Major shake-up for SA’s health system

26 July 2013

Health Minister Aaron Motsoaledi has announced a raft of major changes to South Africa’s health care system, starting in Gauteng province with the decentralisation of a number of functions from provincial health offices to the level of hospital CEOs and managers.

“A decision has been taken to implement a direct delivery system to certain categories of hospitals,” Motsoaledi said in Johannesburg on Thursday.

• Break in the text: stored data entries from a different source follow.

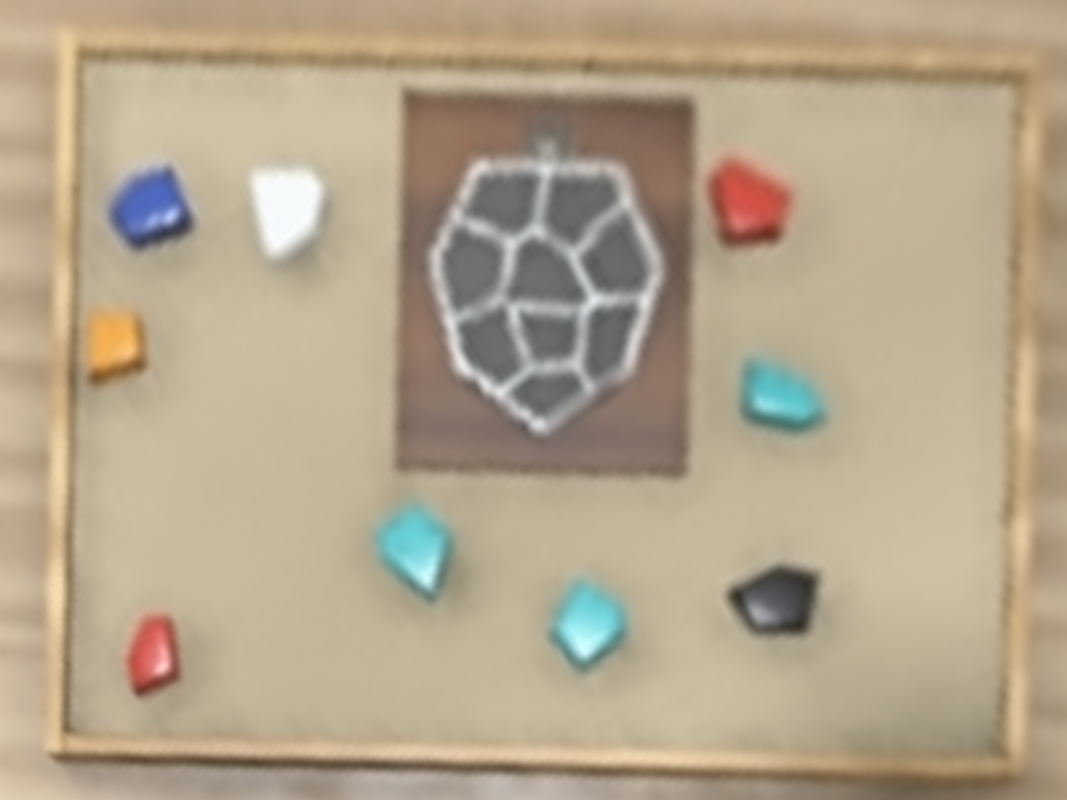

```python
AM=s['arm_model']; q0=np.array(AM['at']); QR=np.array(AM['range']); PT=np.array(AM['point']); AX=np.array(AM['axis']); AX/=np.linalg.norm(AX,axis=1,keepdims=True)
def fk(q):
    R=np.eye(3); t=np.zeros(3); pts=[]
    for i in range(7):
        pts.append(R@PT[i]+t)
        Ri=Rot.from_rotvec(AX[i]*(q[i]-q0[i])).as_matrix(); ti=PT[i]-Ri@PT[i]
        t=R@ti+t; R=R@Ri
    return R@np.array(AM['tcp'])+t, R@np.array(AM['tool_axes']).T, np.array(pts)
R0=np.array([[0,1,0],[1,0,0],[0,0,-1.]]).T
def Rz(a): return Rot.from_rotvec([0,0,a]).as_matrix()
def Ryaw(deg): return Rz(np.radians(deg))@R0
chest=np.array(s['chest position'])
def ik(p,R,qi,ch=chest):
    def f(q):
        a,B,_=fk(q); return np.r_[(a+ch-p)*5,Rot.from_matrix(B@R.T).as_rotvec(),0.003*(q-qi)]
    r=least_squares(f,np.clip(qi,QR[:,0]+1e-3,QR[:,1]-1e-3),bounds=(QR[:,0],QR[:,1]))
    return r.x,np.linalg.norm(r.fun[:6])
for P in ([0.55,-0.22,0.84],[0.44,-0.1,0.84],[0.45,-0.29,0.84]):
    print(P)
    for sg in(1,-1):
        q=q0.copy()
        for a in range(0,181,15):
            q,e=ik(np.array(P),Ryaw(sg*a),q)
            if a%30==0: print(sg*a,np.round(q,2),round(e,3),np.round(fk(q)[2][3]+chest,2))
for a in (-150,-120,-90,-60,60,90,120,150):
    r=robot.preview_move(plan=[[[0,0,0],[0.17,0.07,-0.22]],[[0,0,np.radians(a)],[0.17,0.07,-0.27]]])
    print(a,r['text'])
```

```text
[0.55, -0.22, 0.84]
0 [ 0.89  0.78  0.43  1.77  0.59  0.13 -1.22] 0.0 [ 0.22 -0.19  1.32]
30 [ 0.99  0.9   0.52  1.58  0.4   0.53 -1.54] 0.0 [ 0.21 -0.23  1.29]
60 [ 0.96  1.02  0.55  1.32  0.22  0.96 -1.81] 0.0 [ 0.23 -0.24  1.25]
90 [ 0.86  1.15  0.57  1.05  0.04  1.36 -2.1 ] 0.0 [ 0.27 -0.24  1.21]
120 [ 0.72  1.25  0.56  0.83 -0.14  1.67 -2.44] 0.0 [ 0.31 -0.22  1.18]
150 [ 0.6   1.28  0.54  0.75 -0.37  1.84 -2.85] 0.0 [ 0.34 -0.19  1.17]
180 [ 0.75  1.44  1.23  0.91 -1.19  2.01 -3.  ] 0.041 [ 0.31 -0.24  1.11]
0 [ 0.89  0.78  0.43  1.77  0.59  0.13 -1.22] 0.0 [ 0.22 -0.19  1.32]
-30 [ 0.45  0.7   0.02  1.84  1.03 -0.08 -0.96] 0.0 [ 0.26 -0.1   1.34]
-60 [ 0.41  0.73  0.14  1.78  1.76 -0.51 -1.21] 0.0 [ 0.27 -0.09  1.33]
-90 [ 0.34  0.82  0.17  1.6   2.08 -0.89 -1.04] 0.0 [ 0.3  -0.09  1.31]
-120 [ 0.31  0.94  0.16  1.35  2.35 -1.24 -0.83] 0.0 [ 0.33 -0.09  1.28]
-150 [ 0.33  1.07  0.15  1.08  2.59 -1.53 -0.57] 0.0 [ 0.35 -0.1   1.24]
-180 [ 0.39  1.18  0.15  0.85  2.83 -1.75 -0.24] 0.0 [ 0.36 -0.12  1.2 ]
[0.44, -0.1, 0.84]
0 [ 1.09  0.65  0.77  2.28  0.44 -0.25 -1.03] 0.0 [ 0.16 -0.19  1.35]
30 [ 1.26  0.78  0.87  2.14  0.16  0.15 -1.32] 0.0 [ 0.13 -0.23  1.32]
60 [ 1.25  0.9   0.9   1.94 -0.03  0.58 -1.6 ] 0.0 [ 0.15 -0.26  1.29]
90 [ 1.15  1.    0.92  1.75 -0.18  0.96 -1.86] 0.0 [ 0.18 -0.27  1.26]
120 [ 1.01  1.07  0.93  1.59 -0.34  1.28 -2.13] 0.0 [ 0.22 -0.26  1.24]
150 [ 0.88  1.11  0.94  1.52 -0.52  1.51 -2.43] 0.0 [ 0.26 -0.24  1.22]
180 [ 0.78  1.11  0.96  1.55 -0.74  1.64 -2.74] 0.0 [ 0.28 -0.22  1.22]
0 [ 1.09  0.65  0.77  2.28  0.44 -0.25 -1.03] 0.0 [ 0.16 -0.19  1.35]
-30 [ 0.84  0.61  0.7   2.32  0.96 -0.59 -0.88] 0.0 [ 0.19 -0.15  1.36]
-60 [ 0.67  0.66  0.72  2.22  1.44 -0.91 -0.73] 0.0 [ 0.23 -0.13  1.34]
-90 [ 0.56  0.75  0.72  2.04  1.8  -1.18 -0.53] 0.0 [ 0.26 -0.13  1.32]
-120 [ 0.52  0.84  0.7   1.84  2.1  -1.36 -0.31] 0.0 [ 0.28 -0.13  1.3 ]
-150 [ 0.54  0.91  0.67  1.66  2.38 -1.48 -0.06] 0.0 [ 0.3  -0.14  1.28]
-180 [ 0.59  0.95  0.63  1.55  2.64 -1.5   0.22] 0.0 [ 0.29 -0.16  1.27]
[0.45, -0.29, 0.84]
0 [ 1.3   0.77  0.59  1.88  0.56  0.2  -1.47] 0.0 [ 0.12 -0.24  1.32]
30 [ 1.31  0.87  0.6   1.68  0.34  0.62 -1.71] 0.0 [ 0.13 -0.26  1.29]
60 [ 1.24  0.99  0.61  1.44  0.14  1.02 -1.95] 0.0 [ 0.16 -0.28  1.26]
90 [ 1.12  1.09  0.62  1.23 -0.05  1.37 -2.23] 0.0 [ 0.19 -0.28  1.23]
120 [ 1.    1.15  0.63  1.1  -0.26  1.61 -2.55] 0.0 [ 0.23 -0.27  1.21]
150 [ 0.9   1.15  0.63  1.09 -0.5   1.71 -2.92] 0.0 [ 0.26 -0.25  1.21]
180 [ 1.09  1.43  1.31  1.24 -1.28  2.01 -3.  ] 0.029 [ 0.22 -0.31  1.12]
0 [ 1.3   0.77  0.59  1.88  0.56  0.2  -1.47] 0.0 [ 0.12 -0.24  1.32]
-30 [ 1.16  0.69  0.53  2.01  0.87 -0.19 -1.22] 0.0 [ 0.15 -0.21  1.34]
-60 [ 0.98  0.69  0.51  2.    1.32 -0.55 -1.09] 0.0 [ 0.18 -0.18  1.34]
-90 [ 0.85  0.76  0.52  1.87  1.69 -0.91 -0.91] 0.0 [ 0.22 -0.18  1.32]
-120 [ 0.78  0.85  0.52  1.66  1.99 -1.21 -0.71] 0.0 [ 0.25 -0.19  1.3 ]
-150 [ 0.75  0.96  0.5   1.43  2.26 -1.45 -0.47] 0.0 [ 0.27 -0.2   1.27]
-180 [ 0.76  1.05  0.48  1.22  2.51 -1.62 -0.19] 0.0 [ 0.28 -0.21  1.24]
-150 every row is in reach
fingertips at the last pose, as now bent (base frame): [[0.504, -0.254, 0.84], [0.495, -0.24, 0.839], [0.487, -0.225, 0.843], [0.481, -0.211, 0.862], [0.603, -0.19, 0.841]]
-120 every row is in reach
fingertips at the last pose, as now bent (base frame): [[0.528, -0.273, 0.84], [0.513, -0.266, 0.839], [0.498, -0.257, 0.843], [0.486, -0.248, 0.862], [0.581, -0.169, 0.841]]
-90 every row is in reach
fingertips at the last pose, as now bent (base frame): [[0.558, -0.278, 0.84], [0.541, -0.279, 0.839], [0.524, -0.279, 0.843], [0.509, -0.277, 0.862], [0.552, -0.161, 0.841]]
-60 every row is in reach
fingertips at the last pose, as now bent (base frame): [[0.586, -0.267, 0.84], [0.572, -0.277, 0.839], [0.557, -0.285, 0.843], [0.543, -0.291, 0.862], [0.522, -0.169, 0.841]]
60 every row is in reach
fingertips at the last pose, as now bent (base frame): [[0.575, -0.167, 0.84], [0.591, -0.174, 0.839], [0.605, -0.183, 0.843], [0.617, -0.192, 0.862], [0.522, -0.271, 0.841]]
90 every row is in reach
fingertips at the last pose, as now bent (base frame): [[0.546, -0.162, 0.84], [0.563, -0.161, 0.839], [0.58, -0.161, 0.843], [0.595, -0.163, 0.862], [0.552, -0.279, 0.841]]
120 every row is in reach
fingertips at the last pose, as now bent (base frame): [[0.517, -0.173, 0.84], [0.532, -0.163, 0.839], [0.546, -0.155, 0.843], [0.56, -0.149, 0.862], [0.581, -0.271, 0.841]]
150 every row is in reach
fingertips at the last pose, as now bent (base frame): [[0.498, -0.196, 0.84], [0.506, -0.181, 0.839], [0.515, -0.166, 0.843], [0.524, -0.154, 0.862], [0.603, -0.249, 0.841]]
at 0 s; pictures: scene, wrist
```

“It will start with central, tertiary, regional and specialised hospitals. This will ensure more efficient supply to these hospitals and free up the depot to deliver more effectively to district hospitals and primary health facilities.”

Hospitals in South Africa’s most populous province will, from Friday, be allowed to order medical products directly from pharmaceutical companies, in order to end the delays in hospitals and clinics getting their medical supplies.

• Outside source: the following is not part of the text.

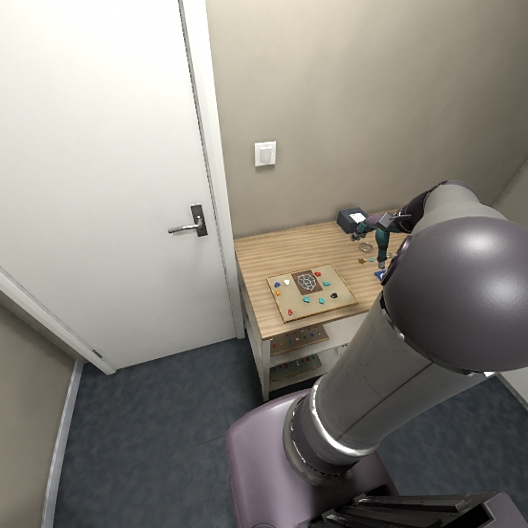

A “rapid response team”, made up of clinical engineers, has also been set up to attend to the maintenance of hospital equipment on an urgent basis in “any province that experiences malfunction of equipment”, Motsoaledi said.

The team, which will be based at the Department of Health’s office in Pretoria, will be appointed on 1 August.

“It has become very common in our country that whenever NHI [National Health Insurance] is mentioned, critics will immediately point to the serious weaknesses in the public health care system,” Motsoaledi said. “They will point to the ineffectiveness of the health care system, the deteriorating quality of care, as well as constant stock-outs of essential drugs and other essential supplies.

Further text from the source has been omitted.